250$ ? Working one ? Where?
#19
I recommend a HSS strat as well.

And styles don't call for specific body shapes -- the shape of a guitar is completely irrelevant to it's tone. A Les Paul made out of the same wood as an Ibanez RG will not sound like a LP, even though it shares the look of other LP's. A shape is mostly for aesthetic and comfort preferences.

Any guitar can be played for any genre of music, even if the tonewood or pickups aren't what is found most suitable...tone is, to me, in order of importance:

1- how you play - the dynamics and nuances of your playing are the biggest difference to my ears.

2- your amp - how your amp can capture your dynamics and nuances are almost as equally important, but if the characteristics of playing your style isn't there, it won't matter how good (or bad) your amp is.

3- your pickups - the pickups make a huge difference in the sound...try all sorts of different outputs. I find higher outputs to be more suited for metal, as they offer more gain from the get-go, but I prefer lower output, as to me they give the truest signal.

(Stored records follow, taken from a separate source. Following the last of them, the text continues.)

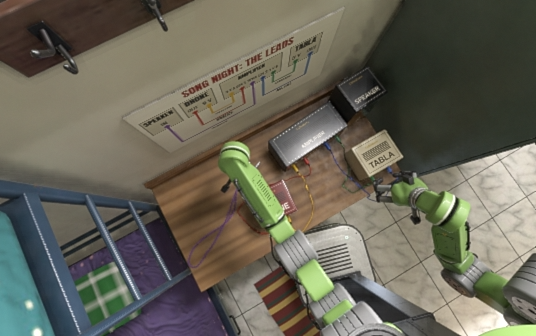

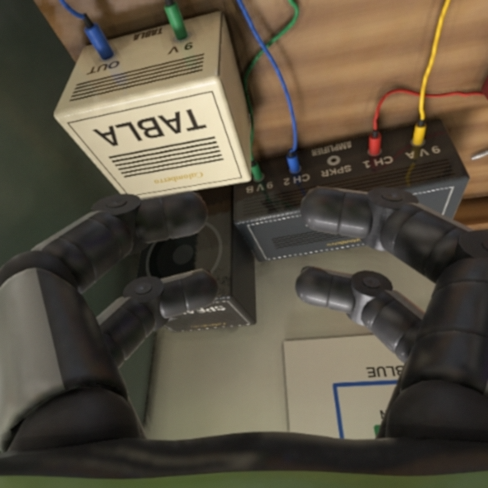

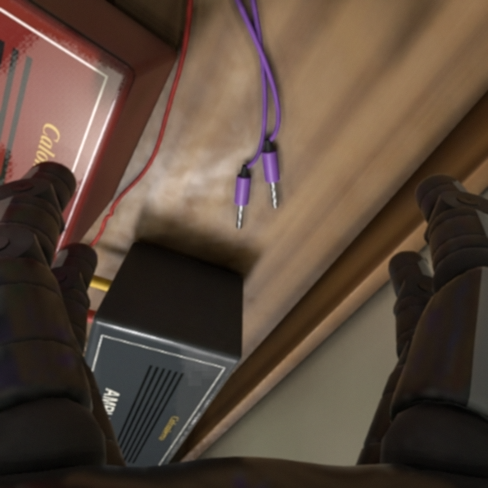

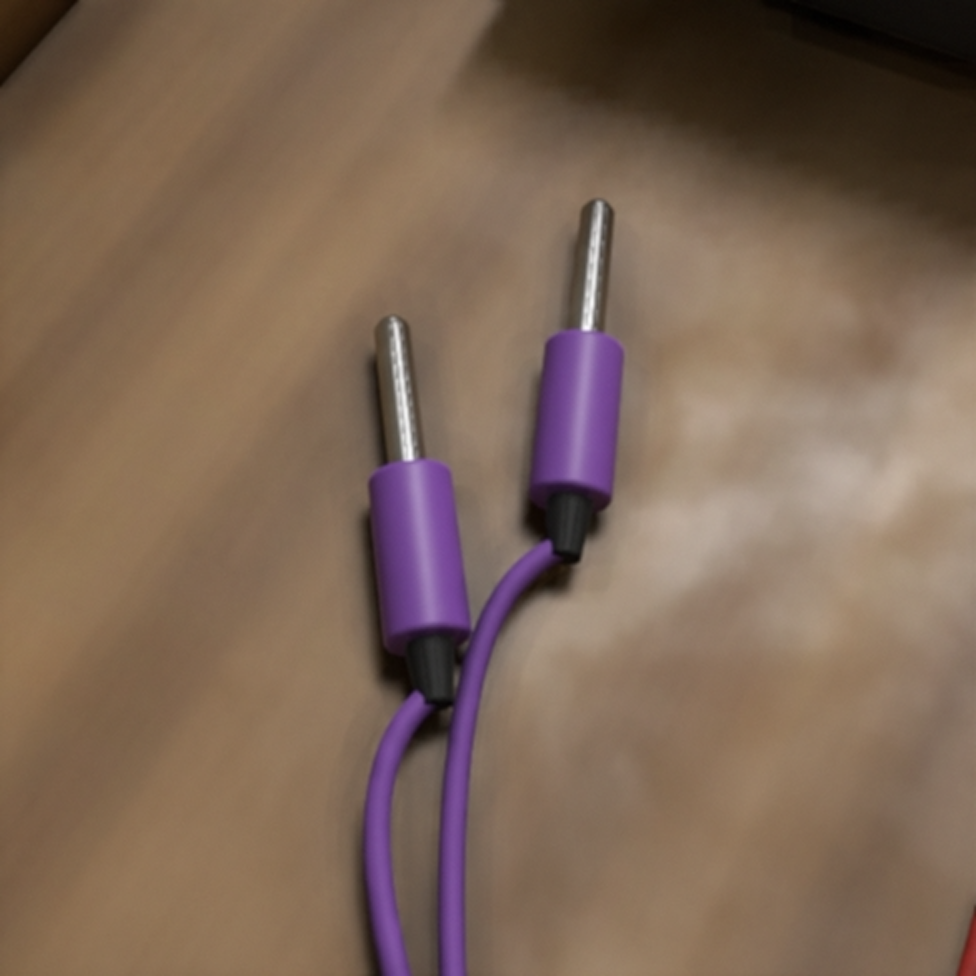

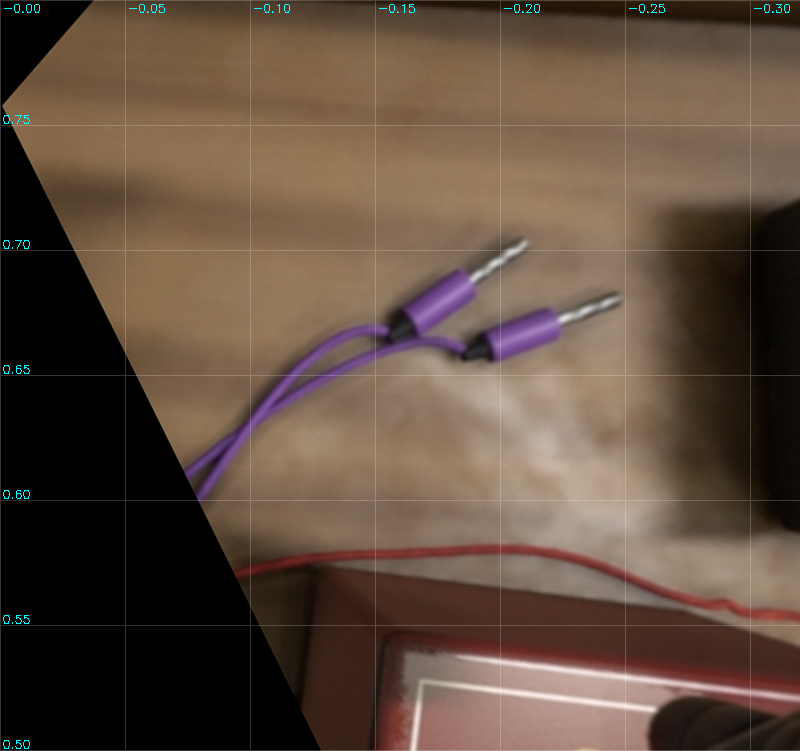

4- the tone wood - the tonewood is also very important...lots of players have very specific desires, I think however as long as the tonewood is high quality, it will really give a guitar it's own tone and therefore I don't always seek out a specific one, I just listen to it with unbiased ears.


Even though I definitely do recommend an HSS strat, I recommend you go out and try all sorts of guitars and find what you find most comfortable. I find strats very comfortable and easy to play, and LP's are an absolute chore for me to play -- you may be the opposite.

In the end, you will always be most comfortable with what you've been playing for a long time, so pick out something that you think will have a lasting effect on your future choice of guitars -- If you will eventually want a Gibson LP Custom, playing a strat for years will definitely make you change your mind when that time finally comes.
Quote by AlanHB
As for the guitarist being a wanker - he's a guitarist. Get used to it.